Gotta be a two-purpose shirt. It also has to be a good shirt to wear if I
don't go to open mic. That makes sense. Anyway, I can't believe I'm
almost done here. Great. Unless I start more paragraphs for some
reason. No one would see that comin'. And my main goal in this
website is to be unpredictable... I've given myself a lot to think
about. Up to up 1.26 dollars. Fascinating Blog Fodder.
22nd paragraph. I don't 100% know why I'm doing this.
What else. I originally wrote Fascinating Blog Territory. I
made my choice and I stand by it. Crap and crap. Baseball is in 40
minutes. That would line up nicely with 25 paragraphs at the rate I
project paragraphs will go. On the other hand, I can't remember one
thing worth saying I said in the past hour. That may only be like two
paragraphs, though. I'm hittin' all sorts of walls. I wish I
could hit right before the wall. Then we're talking potential ground rule
double. Six umpires in World Series Games. I wouldn't lie to
you. I may say wrong things, but not with purpose to deceit, rather,
because I've been misinformed. Lemme check that one out. THERE'S
SEVEN. Holy Shit. It's "A group that includes two rotating
replay officials. I think they should only count as half an umpire.
Six umpires. That settles it.
23rd paragraph. Why Is This Happening. Coordinate
with Baseball Time is one theory. Not Done With My Beer is another one.

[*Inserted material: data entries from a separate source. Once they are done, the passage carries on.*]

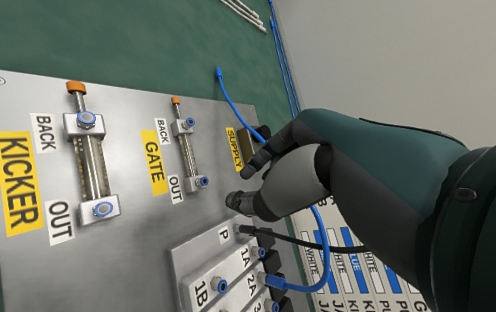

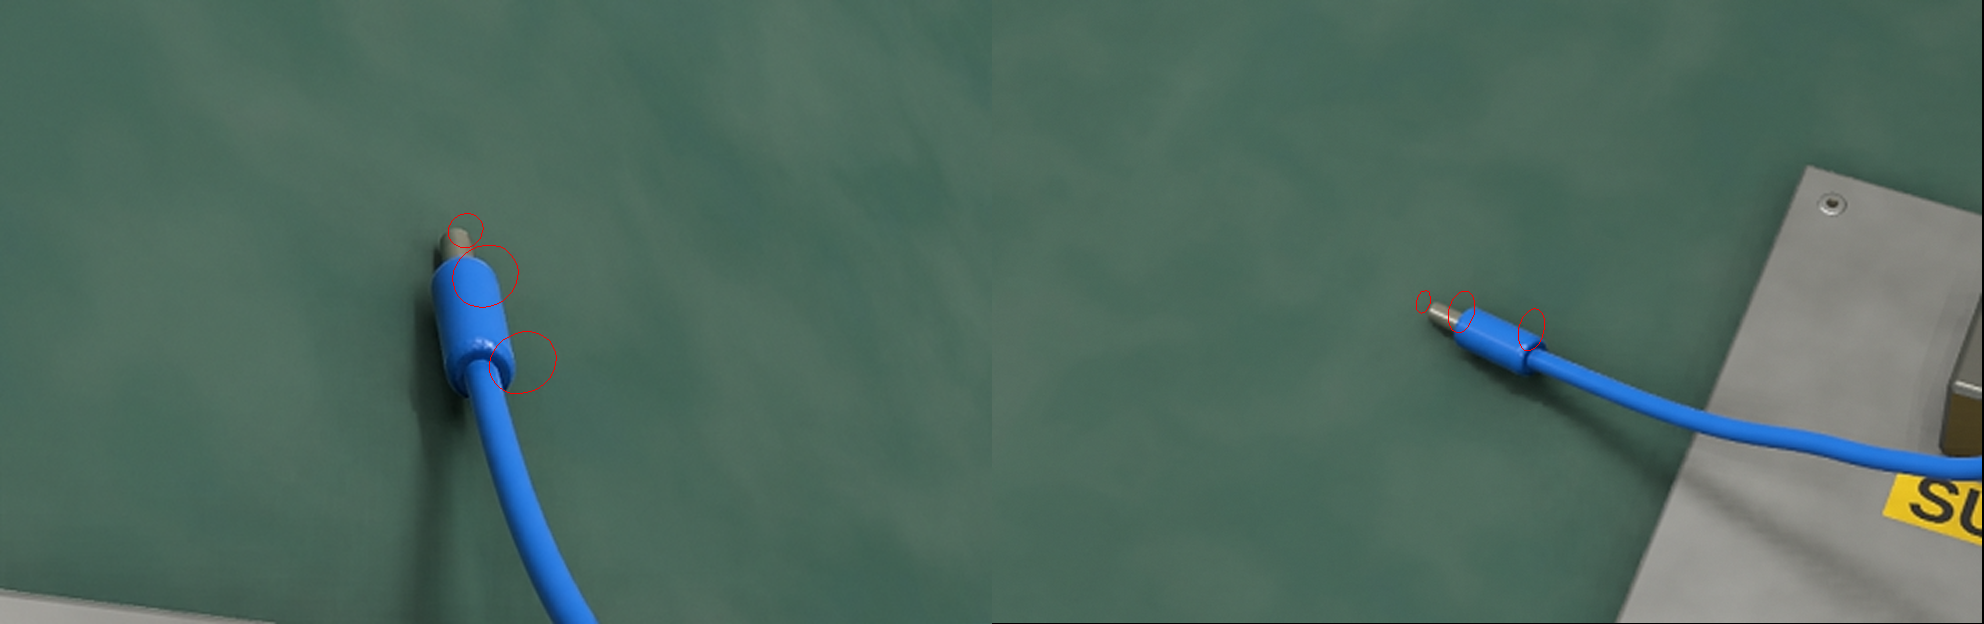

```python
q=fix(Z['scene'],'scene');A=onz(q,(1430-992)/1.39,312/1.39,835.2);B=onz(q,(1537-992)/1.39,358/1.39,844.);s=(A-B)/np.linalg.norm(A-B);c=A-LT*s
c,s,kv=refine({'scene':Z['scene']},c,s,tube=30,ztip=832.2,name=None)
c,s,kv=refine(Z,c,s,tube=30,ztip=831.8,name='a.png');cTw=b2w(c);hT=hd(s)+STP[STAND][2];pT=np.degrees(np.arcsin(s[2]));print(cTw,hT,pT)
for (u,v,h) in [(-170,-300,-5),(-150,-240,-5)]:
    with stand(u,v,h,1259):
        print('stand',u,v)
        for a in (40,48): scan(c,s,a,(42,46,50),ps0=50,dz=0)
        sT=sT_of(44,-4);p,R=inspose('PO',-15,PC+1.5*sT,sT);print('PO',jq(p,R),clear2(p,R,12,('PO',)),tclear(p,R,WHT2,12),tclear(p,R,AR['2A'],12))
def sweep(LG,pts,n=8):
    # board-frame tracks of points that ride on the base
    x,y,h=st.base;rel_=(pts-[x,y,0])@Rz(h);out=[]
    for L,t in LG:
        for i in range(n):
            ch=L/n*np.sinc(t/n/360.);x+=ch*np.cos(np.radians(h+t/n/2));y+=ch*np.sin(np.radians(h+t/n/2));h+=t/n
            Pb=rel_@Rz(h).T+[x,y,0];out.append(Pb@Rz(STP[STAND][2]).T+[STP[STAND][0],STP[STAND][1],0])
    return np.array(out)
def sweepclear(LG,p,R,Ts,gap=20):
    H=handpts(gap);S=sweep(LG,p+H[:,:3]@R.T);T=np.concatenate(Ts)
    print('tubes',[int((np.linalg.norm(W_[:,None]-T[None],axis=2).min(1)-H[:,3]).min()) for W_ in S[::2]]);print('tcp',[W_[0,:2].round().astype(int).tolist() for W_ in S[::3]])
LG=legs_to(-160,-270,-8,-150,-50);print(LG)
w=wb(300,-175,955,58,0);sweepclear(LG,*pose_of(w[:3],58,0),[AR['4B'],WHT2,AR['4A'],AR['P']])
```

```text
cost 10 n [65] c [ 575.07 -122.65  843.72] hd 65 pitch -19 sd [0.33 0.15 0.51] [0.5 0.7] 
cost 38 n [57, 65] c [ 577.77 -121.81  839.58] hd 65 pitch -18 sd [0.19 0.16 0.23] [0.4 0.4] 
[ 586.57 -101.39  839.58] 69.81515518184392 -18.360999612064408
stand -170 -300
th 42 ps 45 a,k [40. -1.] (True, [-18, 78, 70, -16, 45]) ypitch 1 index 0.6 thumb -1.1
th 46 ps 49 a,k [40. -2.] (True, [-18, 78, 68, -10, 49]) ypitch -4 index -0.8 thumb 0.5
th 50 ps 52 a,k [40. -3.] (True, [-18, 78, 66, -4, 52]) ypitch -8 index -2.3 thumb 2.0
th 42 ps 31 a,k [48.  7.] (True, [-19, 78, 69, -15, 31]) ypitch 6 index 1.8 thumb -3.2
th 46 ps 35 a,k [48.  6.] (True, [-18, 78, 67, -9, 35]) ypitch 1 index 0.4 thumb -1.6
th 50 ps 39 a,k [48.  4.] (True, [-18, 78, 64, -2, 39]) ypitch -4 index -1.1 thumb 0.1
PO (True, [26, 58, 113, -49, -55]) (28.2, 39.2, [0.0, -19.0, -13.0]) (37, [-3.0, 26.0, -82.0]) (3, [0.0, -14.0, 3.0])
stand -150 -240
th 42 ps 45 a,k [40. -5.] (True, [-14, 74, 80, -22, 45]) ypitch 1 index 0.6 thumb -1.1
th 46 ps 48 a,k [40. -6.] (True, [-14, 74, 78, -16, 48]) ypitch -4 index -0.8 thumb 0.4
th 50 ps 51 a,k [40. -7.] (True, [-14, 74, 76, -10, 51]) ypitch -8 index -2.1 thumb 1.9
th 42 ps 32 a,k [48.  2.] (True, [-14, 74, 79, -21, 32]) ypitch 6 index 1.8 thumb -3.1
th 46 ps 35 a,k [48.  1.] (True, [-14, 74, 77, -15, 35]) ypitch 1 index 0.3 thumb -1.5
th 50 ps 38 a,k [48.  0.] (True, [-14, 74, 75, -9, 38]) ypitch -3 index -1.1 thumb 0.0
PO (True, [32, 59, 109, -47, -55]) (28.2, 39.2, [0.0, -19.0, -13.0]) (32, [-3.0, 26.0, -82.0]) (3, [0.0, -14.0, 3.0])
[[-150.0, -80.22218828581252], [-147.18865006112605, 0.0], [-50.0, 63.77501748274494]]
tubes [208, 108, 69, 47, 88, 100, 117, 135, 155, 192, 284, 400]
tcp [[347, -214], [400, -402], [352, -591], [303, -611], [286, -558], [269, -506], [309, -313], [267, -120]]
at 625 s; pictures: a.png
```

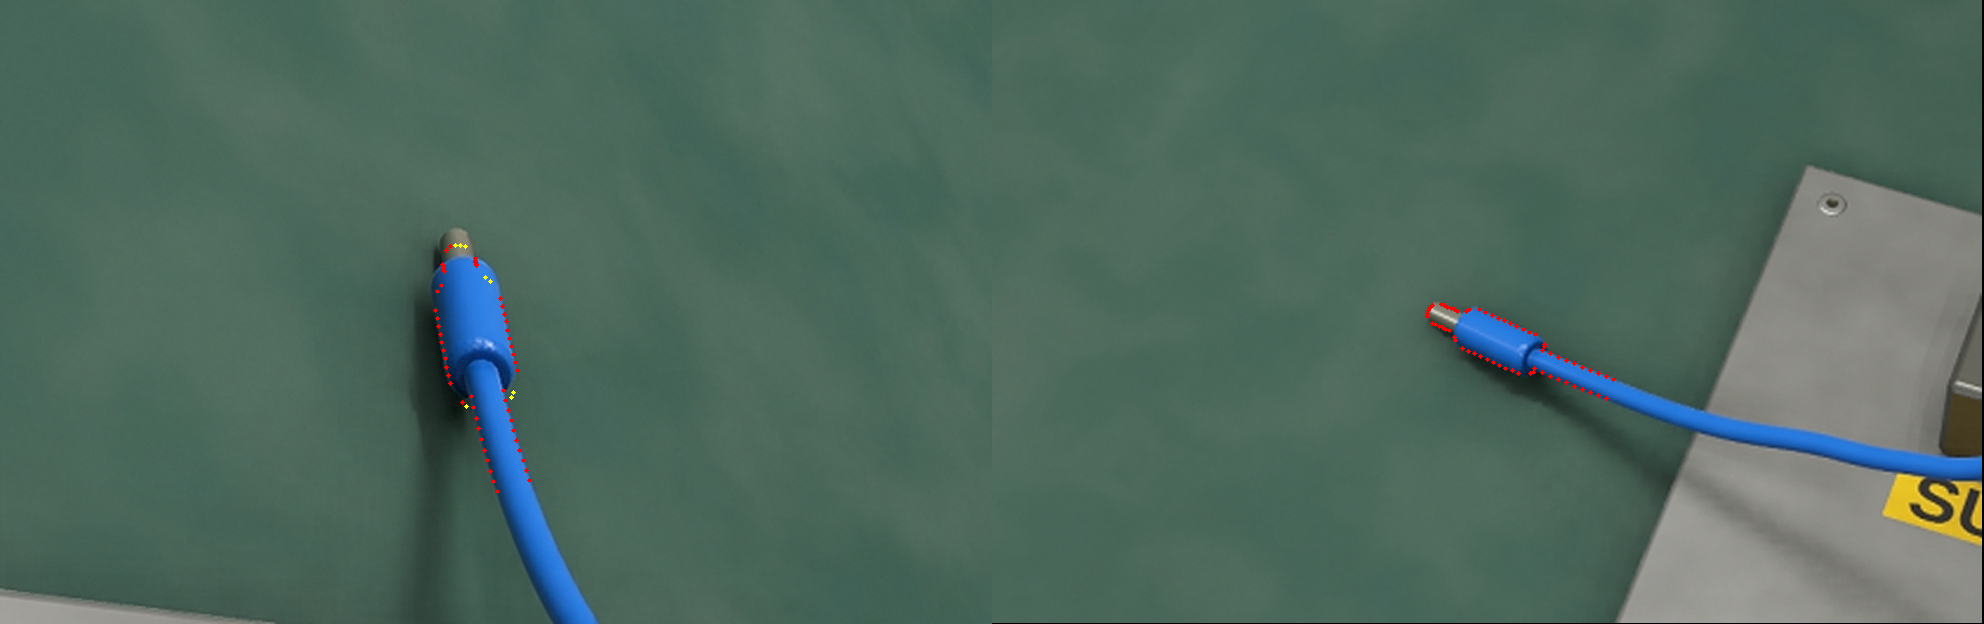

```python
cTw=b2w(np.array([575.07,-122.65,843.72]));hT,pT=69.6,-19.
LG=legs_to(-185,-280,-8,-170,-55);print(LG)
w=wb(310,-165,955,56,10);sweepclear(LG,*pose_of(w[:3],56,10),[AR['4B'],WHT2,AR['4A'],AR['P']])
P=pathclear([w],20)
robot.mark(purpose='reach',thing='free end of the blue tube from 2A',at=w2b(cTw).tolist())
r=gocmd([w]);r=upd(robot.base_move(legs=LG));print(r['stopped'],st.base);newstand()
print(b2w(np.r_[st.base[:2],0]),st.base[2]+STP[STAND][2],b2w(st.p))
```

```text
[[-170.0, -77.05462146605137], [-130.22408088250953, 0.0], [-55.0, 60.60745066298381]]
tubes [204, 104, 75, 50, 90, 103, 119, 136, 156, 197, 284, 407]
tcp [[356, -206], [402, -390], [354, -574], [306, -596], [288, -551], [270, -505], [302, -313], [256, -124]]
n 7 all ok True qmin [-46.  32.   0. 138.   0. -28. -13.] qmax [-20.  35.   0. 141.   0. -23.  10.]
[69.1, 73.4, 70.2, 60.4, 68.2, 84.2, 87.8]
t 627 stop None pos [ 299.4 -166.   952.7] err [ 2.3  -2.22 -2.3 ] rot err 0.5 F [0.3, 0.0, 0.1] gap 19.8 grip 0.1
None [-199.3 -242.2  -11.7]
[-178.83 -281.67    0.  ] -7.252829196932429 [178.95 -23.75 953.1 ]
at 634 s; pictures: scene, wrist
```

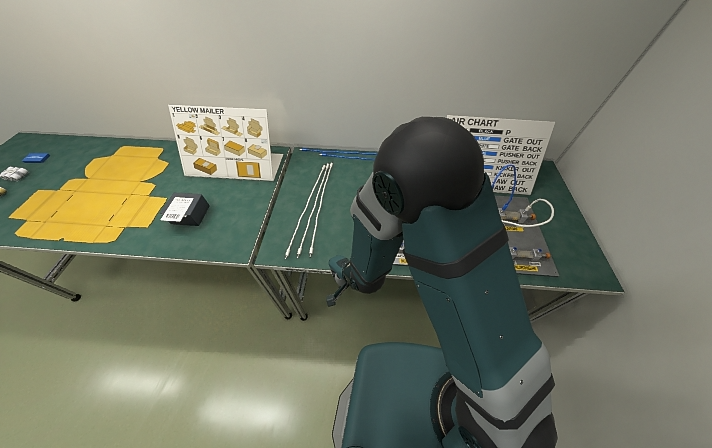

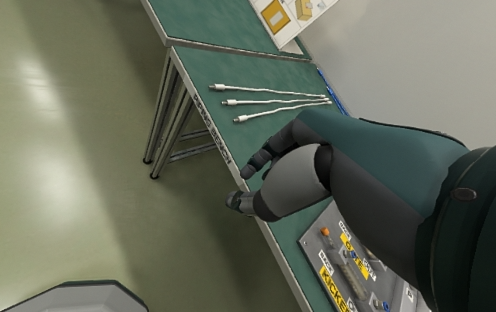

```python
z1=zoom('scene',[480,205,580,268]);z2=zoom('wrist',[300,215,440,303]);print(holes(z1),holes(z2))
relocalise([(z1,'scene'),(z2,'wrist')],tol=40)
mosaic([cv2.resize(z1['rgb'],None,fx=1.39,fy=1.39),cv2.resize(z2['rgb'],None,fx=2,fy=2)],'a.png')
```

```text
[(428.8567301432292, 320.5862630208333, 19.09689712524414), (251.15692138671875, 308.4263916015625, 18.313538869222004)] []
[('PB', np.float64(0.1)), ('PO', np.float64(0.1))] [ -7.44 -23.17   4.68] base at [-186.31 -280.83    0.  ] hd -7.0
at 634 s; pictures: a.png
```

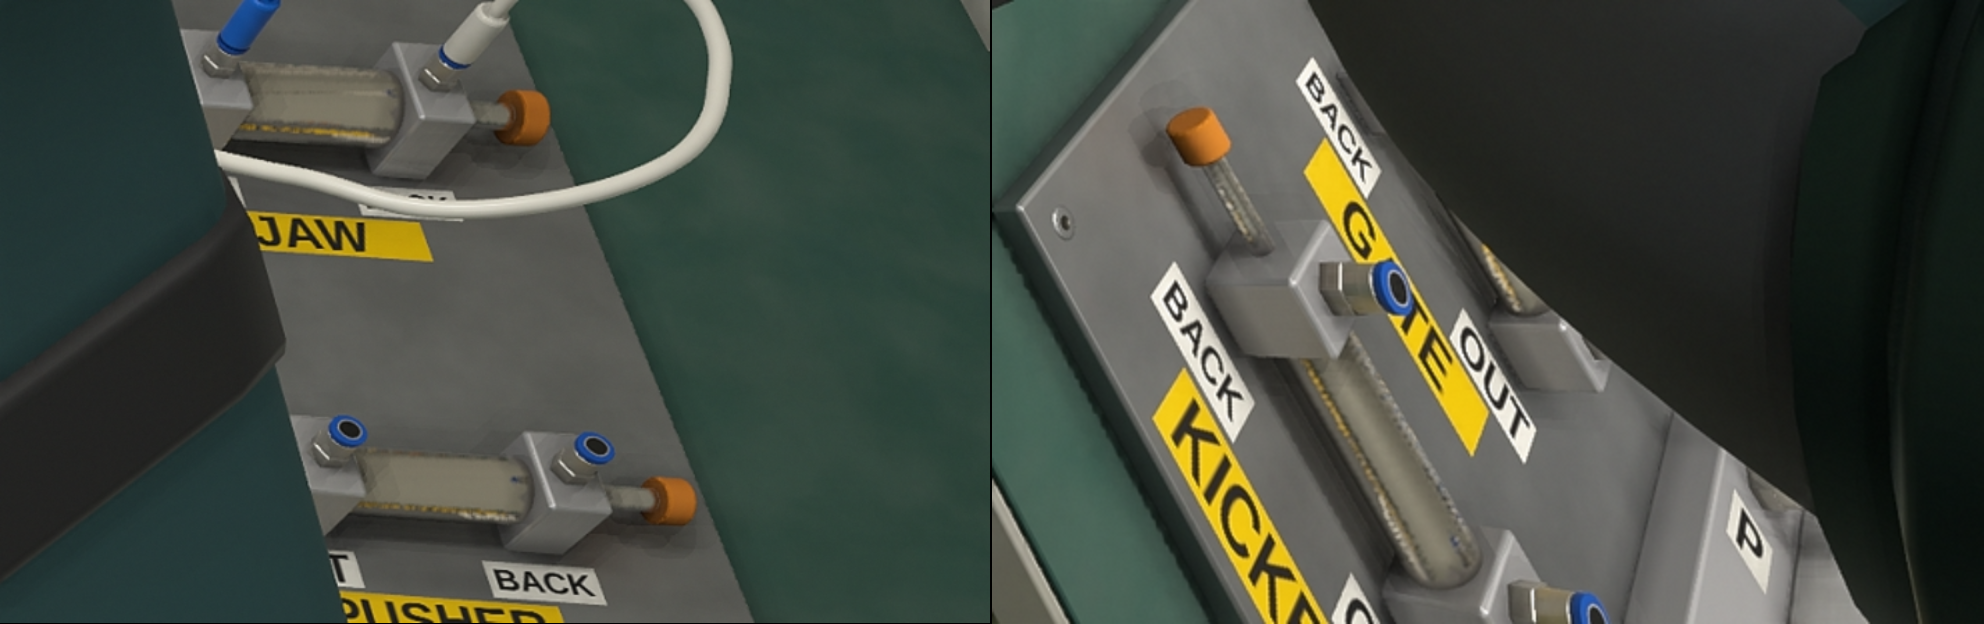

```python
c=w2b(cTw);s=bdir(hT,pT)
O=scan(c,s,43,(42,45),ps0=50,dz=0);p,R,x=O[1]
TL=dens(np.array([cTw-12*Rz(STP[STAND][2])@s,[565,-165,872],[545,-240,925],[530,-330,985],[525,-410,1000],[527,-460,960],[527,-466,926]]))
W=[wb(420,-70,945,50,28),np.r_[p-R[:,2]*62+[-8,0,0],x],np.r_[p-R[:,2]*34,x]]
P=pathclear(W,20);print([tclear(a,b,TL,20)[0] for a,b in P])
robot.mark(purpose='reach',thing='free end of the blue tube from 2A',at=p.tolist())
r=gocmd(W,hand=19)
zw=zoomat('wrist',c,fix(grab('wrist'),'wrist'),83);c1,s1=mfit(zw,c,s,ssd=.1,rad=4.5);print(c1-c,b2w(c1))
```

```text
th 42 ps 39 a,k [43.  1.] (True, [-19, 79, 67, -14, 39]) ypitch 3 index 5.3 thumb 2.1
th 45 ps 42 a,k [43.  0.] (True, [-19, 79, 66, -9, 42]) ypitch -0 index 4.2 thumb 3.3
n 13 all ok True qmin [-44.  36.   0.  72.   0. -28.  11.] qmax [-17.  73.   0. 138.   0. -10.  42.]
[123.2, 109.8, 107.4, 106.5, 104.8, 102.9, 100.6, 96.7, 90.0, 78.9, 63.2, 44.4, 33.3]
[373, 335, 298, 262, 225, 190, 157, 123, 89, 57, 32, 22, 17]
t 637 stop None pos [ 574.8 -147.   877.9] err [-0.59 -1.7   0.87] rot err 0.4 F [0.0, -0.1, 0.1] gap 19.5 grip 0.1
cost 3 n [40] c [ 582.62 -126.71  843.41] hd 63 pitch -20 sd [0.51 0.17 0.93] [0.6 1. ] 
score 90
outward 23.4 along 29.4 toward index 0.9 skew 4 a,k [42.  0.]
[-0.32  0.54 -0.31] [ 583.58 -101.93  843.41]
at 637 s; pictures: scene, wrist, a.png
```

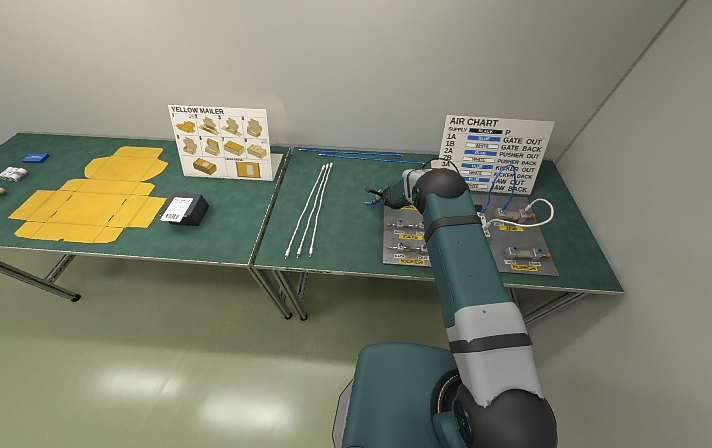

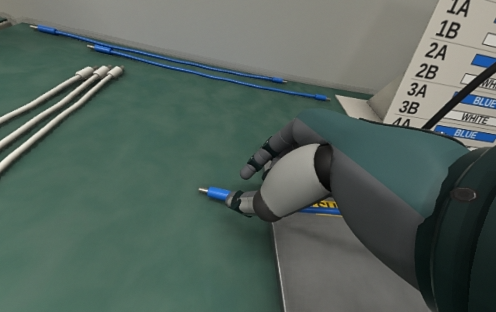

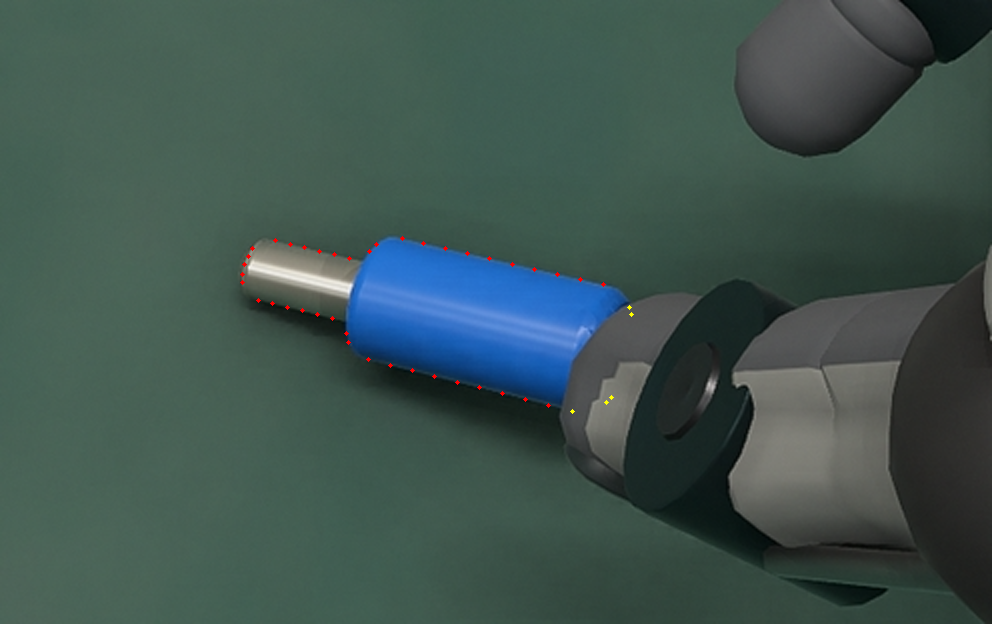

Don't wanna stop playing poker is a third. Legitimately want to add on
more to this entry is a fourth. That's a lot of reasons. I'm tired
of listing reasons. Can't we just agree it's one or more of those four
things? Let's agree. It's fun to agree! You got another person
whose on board with your bullshit! What else. Lost 2 dollars in
unlucky fashion. Such is life I guess. What else. I'm up 11
cents in poker. That's more than 2 big blinds. Not bad for two hours
work. The point is Hey 2 more paragraphs to go For Sure.
Penultimate! Wow. Changed the size of my Poker
Playing window. Whole new game, now. Everything's changed.
Especially the size of things in the window. Changed it back.
I wasn't 100% comfortable. Back to my bread and butter now, though.
Crap and crap. Paragraph and a crap half to go. Plus, I put that
food on a plate, the rice ends up on top and the meat ends up on bottom.
Whatta jip! White sauce and hot sauce all evaporates. Microwaves are
for chumps, is the point. I will legitimately be upset if the Dodgers win.
More upset if they win than happy if the Astros win. Probably.
Sounds about right. Up 66 cents as of now in Poker. Alright!
Last paragraph. Let's hope. Who wouldn't want
to read 25 paragraphs of i'm up 2 dollars in poker. now i'm up 3
dollars. now i'm up 60 cents. now i'm up 30 cents.
Probably no one, is my guess. Jeez. What else is going on for 5 or
10 more minutes. Crap and stuff. Lookin' forward to scheduling my
show for Late December Potentially. It sure is a thing to do.
Anyway, crap and crap. Lots of Entries lately. Writin' em is better
than real life. That's my opinion on things. I'll see ya later.